Les réactions des syndicats de médecins libéraux
Le Dr Michel Chassang (président de la CSMF)
« Je suis évidemment extrêmement satisfait que la démocratie l'ait emporté sur l'exclusion et que Jacques Chirac ait gagné face à un programme qui était aux antipodes de l'éthique et de la déontologie médicale.
Cela étant, il reste tout à construire et il faut pour cela que le président dispose d'une majorité pour gouverner, et rien n'est sûr. Le gouvernement qui s'installe doit se retrousser les manches et se mettre rapidement au travail pour traiter les dossiers les plus urgents.
A cet égard, celui de la santé et de la médecine libérale est très important. Les médecins doivent continuer à montrer leur détermination, car les plats ne repassent pas deux fois, Il faut profiter de la première fois.
Le président et le gouvernement doivent rapidement faire un geste fort vers les médecins. En attendant, il est hors de question que nous cessions notre mouvement de grève de gardes de nuit et de week-end, et nous sommes bien décidés à poursuivre dès demain d'ailleurs l'opération "Ponts sans toubibs". Nous n'avons pas l'intention de laisser au gouvernement un délai de grâce, comme certains pourraient le suggérer. Notre dossier est connu, et les politiques qui s'installent aux commandes savent qu'il est urgent de le régler. Il leur faut cinq minutes pour signer les textes qui appliquent le C à 20 euros, le V à 30 euros et qui suspendent les pénalités financières pour les spécialistes, dans le cadre du règlement minimal conventionnel. Il faut que soient tenus au plus vite les engagements pris par le candidat Chirac.

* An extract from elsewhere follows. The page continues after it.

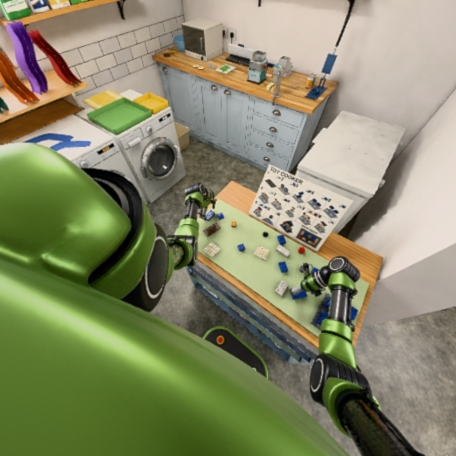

En attendant, nous continuons notre mouvement. »
Le Dr Jean-Gabriel Brun (président de l'Union collégiale des chirurgiens et spécialistes français)

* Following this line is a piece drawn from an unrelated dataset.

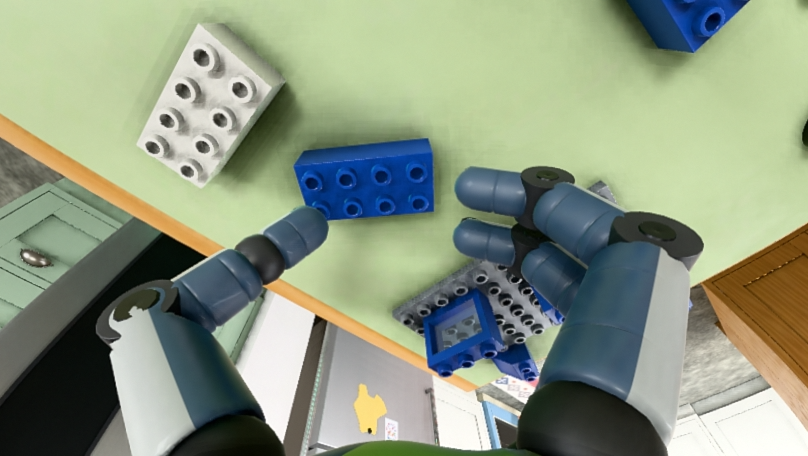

« D'abord, on est rassuré : le sursaut républicain a joué à fond et le spectre de l'extrême droite est relégué aux oubliettes. Mais je voudrais souligner que le président Chirac va au devant d'élections législatives qui ne seront pas gagnées aussi facilement. La gauche va se rassembler et il ne faut pas exclure une nouvelle cohabitation. En tout cas, nous interpellons dès maintenant le nouveau Premier ministre en lui demandant de suspendre immédiatement le règlement conventionnel minimal pour les spécialistes, ce qui permettra de reprendre des négociations sereines avec la CNAM. Il est possible qu'il y ait, en matière de santé, des décisions très importantes dans le mois qui vient, c'est pourquoi nous voulons prendre date en nous adressant dès aujourd'hui au Premier ministre nommé. Nous souhaitons lancer la concertation entre les caisses et certains syndicats verticaux de spécialistes afin d'obtenir des évolutions tarifaires. »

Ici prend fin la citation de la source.